I think it really depends on what kind of adoption you are trying to pursue. We did an international adoption (from Guatemala) last year while pregnant with our daughter, so it definitely CAN be done.

I think agencies may shy away from this kind of situation for a couple of reasons. First, they probably have had many cases in which the prospective adoptive parents end up getting pregnant and decide to disrupt the adoption mid-way through. This is then a difficult situation for all involved--the birthparents, the child, the agency itself. Second, some agencies are also concerned about having two children placed at one time in the home (in this case, one biological and one adopted). They will argue that it is in the best interest of the children to enter the family one at a time, for attachment purposes. I obviously disagree with this, but I heard it directly from several of the agencies we were in contact with.

When we first began our adoption journey, we had only been really trying to get pregnant for about a year, but we felt called to adoption as well. When I first talked with agencies, I told them that we would still be trying to conceive during the adoption process; our homestudy agency was, thankfully, accepting of that--especially when we told them that we would definitely still want to continue with the adoption were we so blessed. And we did indeed get pregnant, about a week before our first homestudy appointment. I was nervous about what their response would be, but they were fine with it, as long as we were. I then called all the international agencies we had been in contact with and told them the situation. A few said that they could no longer work with us until the baby was born. But most of them were congratulatory and open to continuing with our plans.

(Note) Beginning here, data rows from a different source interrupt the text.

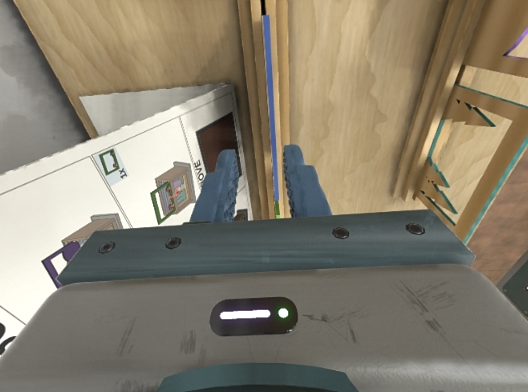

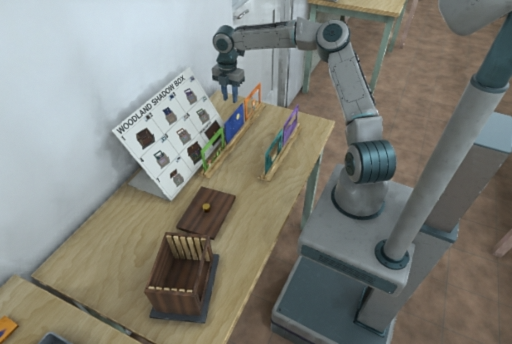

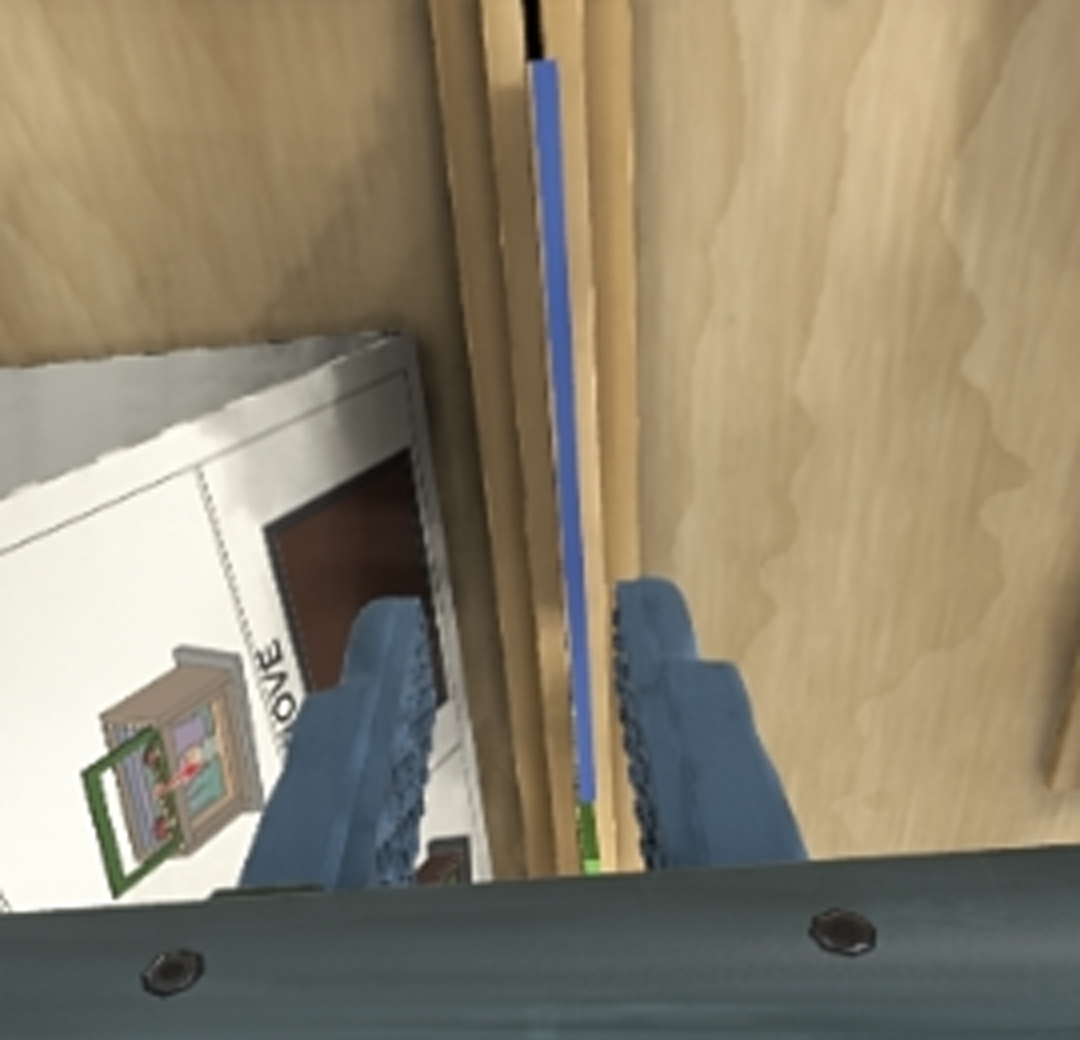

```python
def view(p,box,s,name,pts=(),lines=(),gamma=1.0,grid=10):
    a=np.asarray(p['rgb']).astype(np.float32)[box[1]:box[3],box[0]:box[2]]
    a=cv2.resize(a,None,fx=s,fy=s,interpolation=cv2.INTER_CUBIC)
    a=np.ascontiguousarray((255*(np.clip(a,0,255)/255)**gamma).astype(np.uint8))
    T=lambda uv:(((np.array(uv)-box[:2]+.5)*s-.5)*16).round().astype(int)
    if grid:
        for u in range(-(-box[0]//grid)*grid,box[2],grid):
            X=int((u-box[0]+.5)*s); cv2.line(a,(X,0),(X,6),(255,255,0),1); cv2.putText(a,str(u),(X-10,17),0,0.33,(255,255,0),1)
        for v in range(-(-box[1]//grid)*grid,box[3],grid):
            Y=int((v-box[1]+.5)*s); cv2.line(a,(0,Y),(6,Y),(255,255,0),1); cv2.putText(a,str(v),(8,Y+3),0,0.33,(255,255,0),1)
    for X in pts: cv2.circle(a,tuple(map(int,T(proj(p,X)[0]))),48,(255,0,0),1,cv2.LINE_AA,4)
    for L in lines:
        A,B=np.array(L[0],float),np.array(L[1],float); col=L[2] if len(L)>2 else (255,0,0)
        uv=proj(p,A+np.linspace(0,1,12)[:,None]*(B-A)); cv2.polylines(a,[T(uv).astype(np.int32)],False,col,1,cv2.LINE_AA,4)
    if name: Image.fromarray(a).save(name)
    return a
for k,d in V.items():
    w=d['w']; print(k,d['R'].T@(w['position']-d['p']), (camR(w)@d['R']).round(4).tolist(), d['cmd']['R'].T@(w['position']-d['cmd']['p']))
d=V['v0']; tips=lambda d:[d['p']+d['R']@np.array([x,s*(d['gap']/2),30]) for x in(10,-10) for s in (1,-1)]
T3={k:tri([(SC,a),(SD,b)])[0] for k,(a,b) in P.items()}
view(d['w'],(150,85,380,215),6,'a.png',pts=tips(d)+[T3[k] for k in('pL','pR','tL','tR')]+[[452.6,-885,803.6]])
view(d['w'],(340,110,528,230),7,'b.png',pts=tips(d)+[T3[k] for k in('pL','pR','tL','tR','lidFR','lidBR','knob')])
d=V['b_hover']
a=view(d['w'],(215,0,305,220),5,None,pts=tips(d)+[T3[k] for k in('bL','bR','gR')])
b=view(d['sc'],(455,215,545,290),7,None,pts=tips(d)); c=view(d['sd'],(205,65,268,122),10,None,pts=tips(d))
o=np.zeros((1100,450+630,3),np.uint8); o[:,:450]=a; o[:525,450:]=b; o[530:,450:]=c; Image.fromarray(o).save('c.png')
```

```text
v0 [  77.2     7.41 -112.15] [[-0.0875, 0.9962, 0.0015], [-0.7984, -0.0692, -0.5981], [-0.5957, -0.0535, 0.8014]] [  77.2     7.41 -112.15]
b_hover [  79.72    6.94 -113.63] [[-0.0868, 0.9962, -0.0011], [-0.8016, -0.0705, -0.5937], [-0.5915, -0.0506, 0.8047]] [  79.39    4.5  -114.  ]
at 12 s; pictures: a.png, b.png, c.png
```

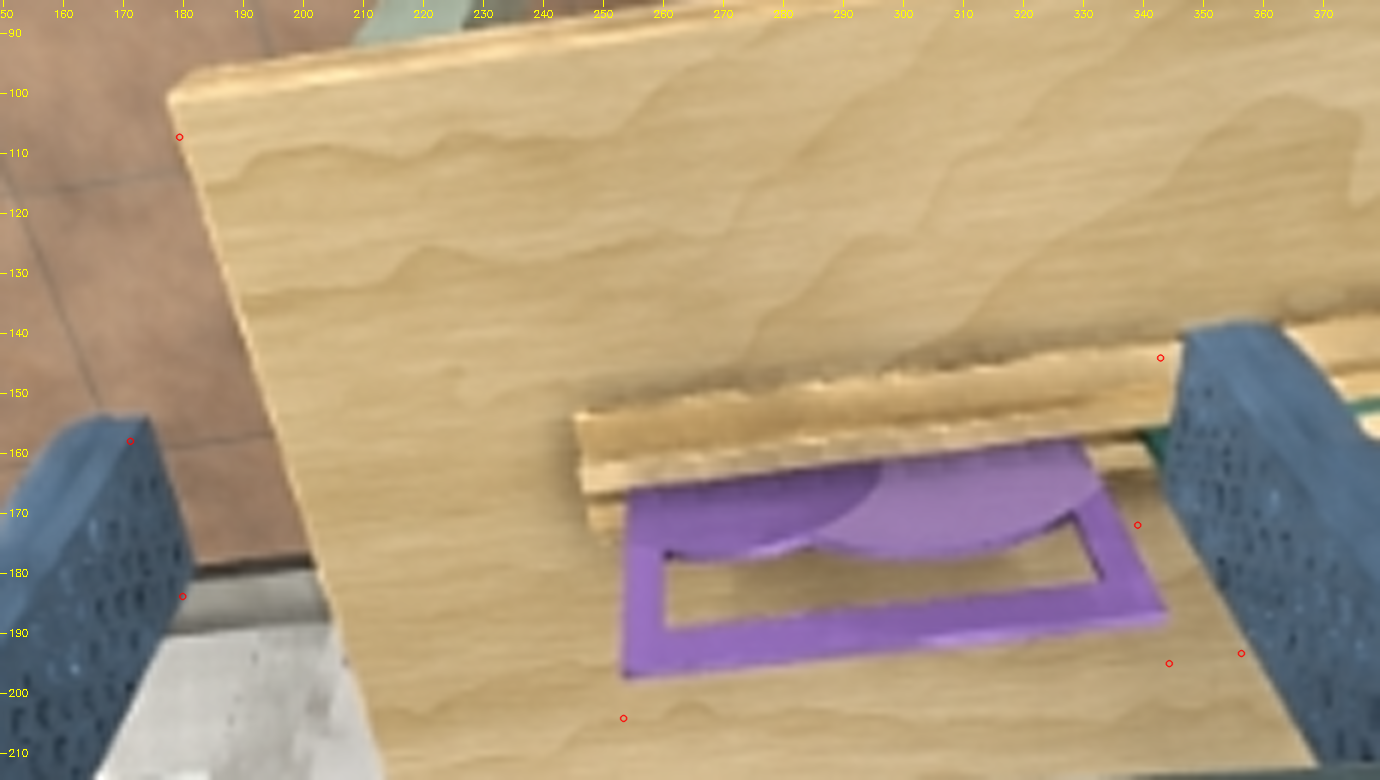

So, my advice: first, you may want to look more broadly at your options. I am only familiar with the international adoption scene, but I know that it is possible there. Second, don't limit yourself to that local office. Call around and describe your situation, and I am sure you will find people willing to work with you.

I am saying this with the assumption that you would not disrupt the adoption should you eventually conceive. If that is not the case, perhaps you should put the adoption plans on hold until you have a firmer diagnosis. It is a sad situation when an adoption is disrupted. Certainly, when we started the process, we still wanted to get pregnant very badly! But God's calling us to adoption was a strong desire in our hearts as well, and we prayed just as hard that God's will be done for us in that arena. We didn't put the two (adoption and conception) in competition with each other--we wanted both!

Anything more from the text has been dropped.